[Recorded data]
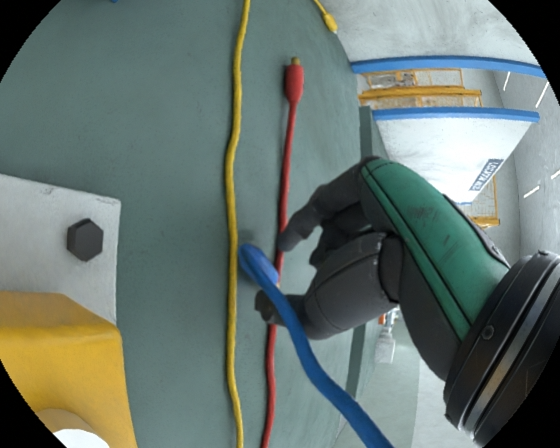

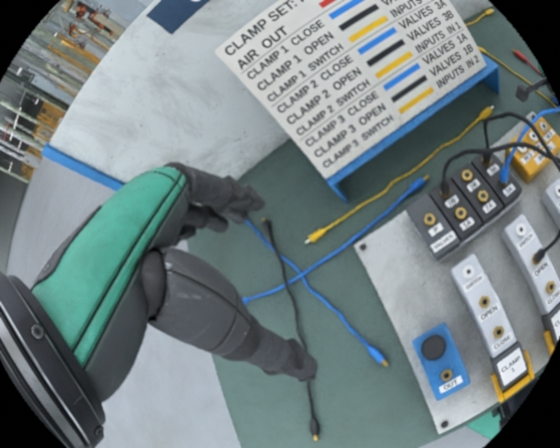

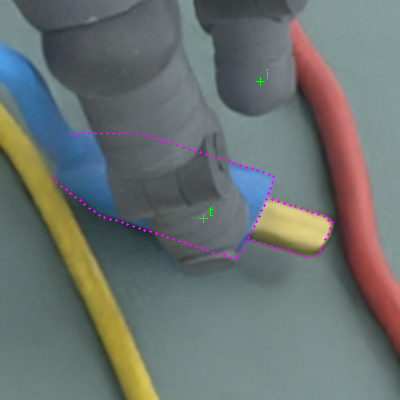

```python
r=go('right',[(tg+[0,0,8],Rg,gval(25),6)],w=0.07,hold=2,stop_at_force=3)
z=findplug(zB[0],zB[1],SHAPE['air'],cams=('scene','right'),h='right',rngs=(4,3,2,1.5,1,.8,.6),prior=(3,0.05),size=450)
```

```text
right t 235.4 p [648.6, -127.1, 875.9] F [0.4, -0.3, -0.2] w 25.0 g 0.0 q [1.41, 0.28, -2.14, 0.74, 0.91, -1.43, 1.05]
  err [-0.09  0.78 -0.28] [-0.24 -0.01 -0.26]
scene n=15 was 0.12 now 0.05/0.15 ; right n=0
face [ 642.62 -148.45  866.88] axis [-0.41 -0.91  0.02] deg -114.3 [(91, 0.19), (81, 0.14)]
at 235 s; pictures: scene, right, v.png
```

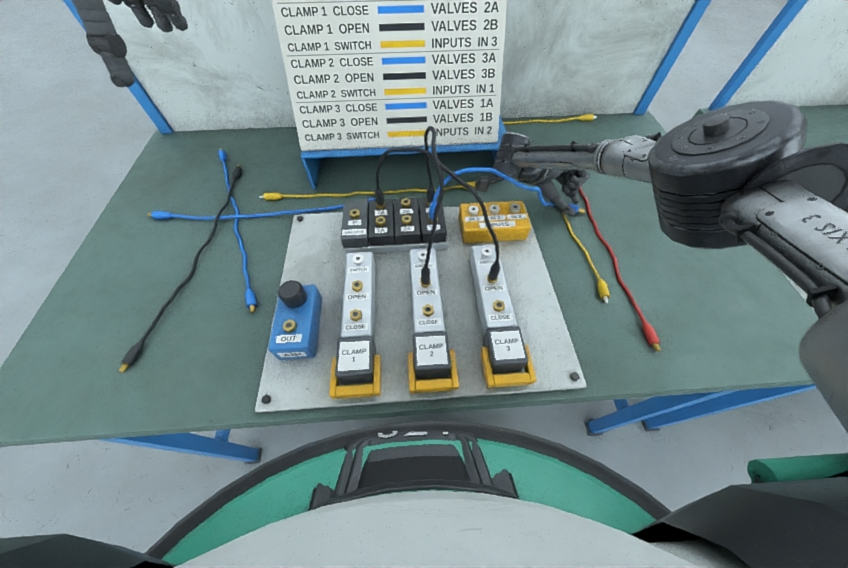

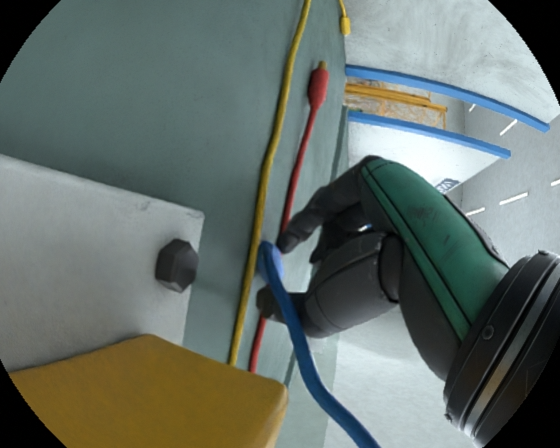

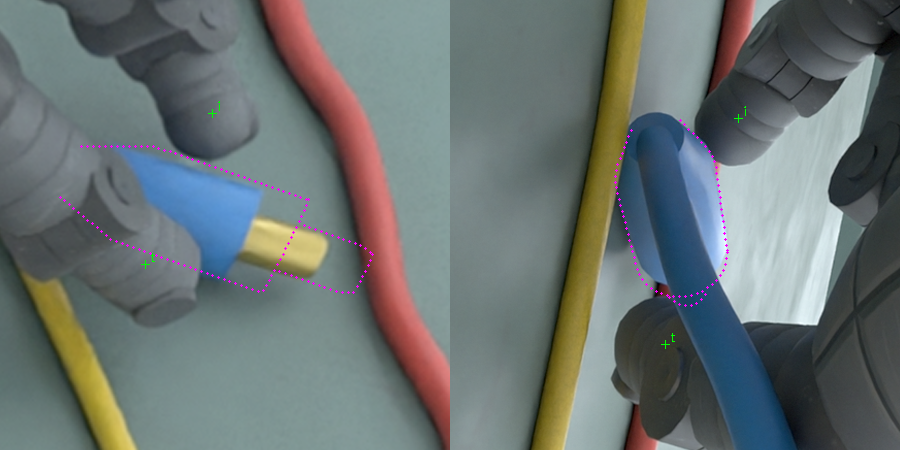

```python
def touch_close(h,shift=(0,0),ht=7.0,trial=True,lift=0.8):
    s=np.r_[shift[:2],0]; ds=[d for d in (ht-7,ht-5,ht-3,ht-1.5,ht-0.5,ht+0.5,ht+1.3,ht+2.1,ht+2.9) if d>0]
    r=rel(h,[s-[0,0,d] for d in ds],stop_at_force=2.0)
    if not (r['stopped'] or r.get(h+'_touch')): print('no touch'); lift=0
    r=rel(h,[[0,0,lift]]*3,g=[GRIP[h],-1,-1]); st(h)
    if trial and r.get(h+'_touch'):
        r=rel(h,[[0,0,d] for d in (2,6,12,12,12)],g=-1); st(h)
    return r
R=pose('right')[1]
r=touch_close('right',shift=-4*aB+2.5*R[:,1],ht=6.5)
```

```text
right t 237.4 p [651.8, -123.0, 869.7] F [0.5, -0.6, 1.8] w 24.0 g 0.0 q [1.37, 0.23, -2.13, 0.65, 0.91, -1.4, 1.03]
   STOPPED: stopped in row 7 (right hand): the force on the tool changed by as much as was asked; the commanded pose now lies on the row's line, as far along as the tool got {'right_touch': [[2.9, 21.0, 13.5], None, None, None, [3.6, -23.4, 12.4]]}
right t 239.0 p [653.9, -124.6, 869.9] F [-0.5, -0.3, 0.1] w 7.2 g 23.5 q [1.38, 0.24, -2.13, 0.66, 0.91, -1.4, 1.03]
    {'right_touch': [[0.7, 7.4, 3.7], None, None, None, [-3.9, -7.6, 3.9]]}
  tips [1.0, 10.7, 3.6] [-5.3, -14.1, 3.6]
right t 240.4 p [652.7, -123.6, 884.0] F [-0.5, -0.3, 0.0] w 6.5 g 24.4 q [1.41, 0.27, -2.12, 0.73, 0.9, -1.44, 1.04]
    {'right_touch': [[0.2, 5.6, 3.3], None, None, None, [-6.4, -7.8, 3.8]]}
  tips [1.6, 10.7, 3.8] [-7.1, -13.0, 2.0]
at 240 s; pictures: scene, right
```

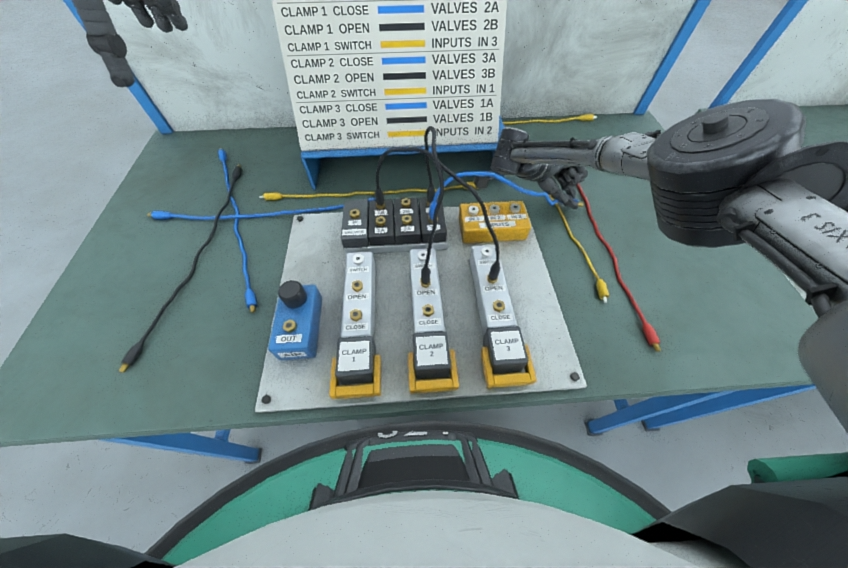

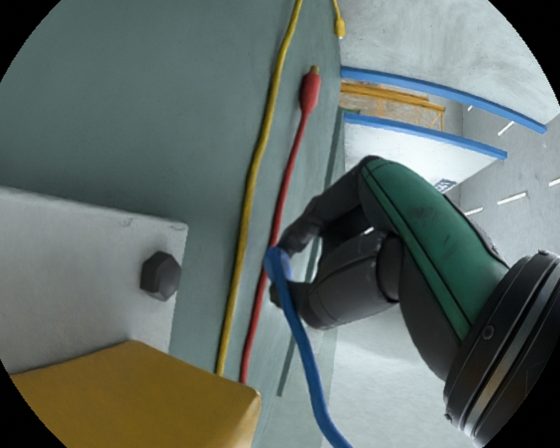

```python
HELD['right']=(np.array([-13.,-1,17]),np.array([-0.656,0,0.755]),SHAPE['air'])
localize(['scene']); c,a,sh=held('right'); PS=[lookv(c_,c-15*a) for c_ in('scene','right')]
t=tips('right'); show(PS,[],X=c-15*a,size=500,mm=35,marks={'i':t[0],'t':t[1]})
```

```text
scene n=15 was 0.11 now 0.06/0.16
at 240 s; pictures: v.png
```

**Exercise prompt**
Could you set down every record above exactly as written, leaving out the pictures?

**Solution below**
```python
r=go('right',[(tg+[0,0,8],Rg,gval(25),6)],w=0.07,hold=2,stop_at_force=3)
z=findplug(zB[0],zB[1],SHAPE['air'],cams=('scene','right'),h='right',rngs=(4,3,2,1.5,1,.8,.6),prior=(3,0.05),size=450)
```

```text
right t 235.4 p [648.6, -127.1, 875.9] F [0.4, -0.3, -0.2] w 25.0 g 0.0 q [1.41, 0.28, -2.14, 0.74, 0.91, -1.43, 1.05]
  err [-0.09  0.78 -0.28] [-0.24 -0.01 -0.26]
scene n=15 was 0.12 now 0.05/0.15 ; right n=0
face [ 642.62 -148.45  866.88] axis [-0.41 -0.91  0.02] deg -114.3 [(91, 0.19), (81, 0.14)]
at 235 s; pictures: scene, right, v.png
```




```python
def touch_close(h,shift=(0,0),ht=7.0,trial=True,lift=0.8):
    s=np.r_[shift[:2],0]; ds=[d for d in (ht-7,ht-5,ht-3,ht-1.5,ht-0.5,ht+0.5,ht+1.3,ht+2.1,ht+2.9) if d>0]
    r=rel(h,[s-[0,0,d] for d in ds],stop_at_force=2.0)
    if not (r['stopped'] or r.get(h+'_touch')): print('no touch'); lift=0
    r=rel(h,[[0,0,lift]]*3,g=[GRIP[h],-1,-1]); st(h)
    if trial and r.get(h+'_touch'):
        r=rel(h,[[0,0,d] for d in (2,6,12,12,12)],g=-1); st(h)
    return r
R=pose('right')[1]
r=touch_close('right',shift=-4*aB+2.5*R[:,1],ht=6.5)
```

```text
right t 237.4 p [651.8, -123.0, 869.7] F [0.5, -0.6, 1.8] w 24.0 g 0.0 q [1.37, 0.23, -2.13, 0.65, 0.91, -1.4, 1.03]
   STOPPED: stopped in row 7 (right hand): the force on the tool changed by as much as was asked; the commanded pose now lies on the row's line, as far along as the tool got {'right_touch': [[2.9, 21.0, 13.5], None, None, None, [3.6, -23.4, 12.4]]}
right t 239.0 p [653.9, -124.6, 869.9] F [-0.5, -0.3, 0.1] w 7.2 g 23.5 q [1.38, 0.24, -2.13, 0.66, 0.91, -1.4, 1.03]
    {'right_touch': [[0.7, 7.4, 3.7], None, None, None, [-3.9, -7.6, 3.9]]}
  tips [1.0, 10.7, 3.6] [-5.3, -14.1, 3.6]
right t 240.4 p [652.7, -123.6, 884.0] F [-0.5, -0.3, 0.0] w 6.5 g 24.4 q [1.41, 0.27, -2.12, 0.73, 0.9, -1.44, 1.04]
    {'right_touch': [[0.2, 5.6, 3.3], None, None, None, [-6.4, -7.8, 3.8]]}
  tips [1.6, 10.7, 3.8] [-7.1, -13.0, 2.0]
at 240 s; pictures: scene, right
```



```python
HELD['right']=(np.array([-13.,-1,17]),np.array([-0.656,0,0.755]),SHAPE['air'])
localize(['scene']); c,a,sh=held('right'); PS=[lookv(c_,c-15*a) for c_ in('scene','right')]
t=tips('right'); show(PS,[],X=c-15*a,size=500,mm=35,marks={'i':t[0],'t':t[1]})
```

```text
scene n=15 was 0.11 now 0.06/0.16
at 240 s; pictures: v.png
```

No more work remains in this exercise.